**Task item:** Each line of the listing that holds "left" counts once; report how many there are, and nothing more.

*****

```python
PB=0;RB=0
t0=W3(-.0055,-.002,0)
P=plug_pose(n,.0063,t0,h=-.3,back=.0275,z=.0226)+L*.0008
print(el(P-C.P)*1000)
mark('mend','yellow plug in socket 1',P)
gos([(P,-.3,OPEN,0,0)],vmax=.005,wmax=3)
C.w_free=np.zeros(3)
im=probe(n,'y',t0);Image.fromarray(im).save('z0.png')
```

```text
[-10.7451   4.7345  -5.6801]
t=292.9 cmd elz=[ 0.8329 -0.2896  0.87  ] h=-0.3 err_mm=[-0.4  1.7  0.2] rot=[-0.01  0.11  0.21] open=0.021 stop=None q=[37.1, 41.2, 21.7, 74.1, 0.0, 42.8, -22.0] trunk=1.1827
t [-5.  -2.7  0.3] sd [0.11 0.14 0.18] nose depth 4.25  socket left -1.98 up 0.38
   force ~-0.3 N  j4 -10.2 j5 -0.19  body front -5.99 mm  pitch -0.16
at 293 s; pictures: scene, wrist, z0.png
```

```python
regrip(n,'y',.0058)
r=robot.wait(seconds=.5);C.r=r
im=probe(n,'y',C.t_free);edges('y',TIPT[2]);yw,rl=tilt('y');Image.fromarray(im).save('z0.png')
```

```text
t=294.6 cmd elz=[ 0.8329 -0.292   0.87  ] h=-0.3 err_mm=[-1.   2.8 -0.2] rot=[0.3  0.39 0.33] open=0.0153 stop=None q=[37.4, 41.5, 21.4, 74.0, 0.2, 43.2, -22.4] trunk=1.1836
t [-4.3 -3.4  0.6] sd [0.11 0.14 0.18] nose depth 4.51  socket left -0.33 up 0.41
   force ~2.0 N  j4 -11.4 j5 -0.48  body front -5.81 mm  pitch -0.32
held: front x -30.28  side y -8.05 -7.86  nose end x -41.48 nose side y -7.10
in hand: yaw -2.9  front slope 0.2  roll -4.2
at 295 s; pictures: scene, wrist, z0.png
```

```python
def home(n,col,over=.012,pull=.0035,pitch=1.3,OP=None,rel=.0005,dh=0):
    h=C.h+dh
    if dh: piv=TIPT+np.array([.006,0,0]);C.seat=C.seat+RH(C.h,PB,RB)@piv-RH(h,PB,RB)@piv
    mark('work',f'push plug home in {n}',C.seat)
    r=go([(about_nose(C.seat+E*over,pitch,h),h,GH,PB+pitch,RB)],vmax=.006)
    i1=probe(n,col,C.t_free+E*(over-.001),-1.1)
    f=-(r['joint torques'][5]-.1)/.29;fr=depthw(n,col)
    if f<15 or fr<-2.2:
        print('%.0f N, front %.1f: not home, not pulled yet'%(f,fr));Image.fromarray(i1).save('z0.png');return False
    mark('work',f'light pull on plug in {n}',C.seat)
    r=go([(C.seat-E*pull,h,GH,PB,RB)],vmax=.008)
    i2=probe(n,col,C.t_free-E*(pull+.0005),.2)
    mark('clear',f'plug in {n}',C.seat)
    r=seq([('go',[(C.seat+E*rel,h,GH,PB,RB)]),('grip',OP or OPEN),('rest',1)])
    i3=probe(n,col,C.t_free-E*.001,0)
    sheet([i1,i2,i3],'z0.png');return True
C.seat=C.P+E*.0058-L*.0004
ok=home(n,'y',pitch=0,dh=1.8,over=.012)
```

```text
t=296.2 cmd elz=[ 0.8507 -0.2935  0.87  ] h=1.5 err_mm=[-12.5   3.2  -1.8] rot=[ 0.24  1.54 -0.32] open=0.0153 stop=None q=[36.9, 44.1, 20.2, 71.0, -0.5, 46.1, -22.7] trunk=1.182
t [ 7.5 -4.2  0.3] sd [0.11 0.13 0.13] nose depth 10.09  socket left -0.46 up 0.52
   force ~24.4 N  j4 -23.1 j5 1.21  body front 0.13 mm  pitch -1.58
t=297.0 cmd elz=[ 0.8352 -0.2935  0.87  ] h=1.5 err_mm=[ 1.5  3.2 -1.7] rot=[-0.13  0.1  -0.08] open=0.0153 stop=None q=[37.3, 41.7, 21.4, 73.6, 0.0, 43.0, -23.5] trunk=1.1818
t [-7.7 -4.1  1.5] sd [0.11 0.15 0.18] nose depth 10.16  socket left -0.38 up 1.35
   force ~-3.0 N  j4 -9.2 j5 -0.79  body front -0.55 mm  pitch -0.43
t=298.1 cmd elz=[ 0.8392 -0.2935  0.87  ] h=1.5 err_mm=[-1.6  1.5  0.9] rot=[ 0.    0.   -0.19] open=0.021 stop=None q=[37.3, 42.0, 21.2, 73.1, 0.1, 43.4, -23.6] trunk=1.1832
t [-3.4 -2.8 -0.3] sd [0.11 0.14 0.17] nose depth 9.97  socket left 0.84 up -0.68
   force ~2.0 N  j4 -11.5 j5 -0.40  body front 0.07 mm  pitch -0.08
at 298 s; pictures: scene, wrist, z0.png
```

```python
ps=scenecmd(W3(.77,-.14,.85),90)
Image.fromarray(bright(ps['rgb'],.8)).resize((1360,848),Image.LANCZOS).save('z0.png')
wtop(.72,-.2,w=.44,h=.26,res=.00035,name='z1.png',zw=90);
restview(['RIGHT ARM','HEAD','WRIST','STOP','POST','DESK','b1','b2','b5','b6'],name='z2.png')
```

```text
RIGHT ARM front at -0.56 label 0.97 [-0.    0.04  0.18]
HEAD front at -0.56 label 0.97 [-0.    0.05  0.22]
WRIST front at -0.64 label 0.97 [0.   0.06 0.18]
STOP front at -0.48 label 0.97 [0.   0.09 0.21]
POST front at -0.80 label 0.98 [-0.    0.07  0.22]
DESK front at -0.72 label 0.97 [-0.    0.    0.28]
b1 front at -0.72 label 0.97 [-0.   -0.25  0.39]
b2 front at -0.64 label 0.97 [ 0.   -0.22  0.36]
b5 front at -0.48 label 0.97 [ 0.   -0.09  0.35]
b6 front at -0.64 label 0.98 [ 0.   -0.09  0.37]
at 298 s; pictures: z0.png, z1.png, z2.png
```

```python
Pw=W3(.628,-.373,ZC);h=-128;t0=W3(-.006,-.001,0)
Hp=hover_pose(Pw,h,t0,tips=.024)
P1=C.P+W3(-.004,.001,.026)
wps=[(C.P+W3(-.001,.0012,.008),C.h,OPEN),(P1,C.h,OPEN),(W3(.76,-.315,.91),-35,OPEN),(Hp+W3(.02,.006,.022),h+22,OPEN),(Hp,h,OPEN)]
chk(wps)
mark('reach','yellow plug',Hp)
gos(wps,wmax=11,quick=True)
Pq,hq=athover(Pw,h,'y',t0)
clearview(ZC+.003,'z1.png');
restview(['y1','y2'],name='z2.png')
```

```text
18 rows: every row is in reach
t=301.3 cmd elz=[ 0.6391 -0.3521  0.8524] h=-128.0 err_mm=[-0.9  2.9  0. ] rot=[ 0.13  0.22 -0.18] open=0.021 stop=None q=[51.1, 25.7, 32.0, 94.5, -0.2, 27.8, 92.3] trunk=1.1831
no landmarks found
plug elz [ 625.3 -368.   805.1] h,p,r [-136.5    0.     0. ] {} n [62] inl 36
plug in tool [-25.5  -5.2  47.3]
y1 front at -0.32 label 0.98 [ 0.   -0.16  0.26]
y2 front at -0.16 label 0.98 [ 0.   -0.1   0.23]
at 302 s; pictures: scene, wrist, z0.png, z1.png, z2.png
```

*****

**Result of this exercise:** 5